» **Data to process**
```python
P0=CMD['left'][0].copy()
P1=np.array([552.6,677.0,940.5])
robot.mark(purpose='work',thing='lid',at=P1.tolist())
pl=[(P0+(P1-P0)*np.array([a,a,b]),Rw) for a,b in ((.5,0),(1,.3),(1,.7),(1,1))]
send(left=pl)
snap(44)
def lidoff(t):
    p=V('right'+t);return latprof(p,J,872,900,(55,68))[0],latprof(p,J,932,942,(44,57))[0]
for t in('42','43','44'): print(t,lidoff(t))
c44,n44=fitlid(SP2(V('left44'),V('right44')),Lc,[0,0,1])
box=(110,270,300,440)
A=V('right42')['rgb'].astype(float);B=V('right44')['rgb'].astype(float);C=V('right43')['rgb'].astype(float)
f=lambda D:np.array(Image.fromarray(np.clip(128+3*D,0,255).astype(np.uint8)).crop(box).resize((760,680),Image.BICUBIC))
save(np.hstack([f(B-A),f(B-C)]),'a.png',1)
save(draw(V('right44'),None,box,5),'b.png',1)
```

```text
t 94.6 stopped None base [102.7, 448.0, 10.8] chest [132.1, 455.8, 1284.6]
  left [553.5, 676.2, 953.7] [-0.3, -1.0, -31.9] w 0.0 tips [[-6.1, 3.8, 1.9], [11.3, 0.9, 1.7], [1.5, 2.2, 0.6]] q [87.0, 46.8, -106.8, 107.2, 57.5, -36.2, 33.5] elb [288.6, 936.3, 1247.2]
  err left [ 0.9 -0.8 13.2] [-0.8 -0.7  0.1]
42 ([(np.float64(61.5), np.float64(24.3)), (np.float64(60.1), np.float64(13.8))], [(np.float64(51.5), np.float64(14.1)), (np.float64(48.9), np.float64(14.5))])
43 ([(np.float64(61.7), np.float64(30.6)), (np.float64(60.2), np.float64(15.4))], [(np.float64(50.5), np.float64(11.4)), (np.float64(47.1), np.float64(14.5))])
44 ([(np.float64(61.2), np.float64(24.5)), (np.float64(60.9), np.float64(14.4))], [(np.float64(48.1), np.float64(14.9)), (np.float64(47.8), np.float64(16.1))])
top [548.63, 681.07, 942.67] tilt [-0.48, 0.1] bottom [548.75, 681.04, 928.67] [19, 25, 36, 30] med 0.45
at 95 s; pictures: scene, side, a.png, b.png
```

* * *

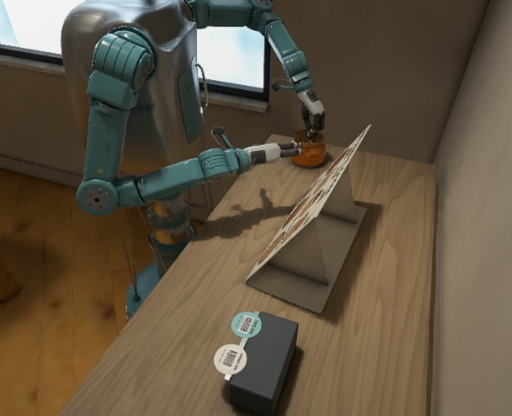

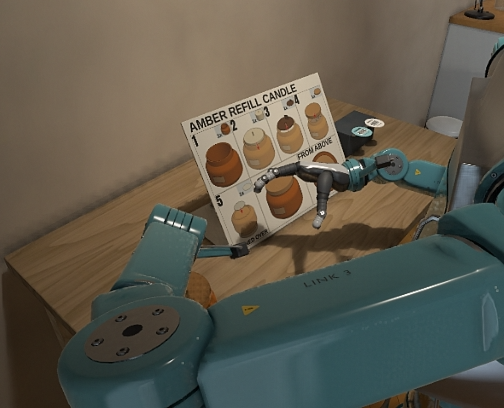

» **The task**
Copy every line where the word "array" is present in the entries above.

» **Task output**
P1=np.array([552.6,677.0,940.5])
pl=[(P0+(P1-P0)*np.array([a,a,b]),Rw) for a,b in ((.5,0),(1,.3),(1,.7),(1,1))]
f=lambda D:np.array(Image.fromarray(np.clip(128+3*D,0,255).astype(np.uint8)).crop(box).resize((760,680),Image.BICUBIC))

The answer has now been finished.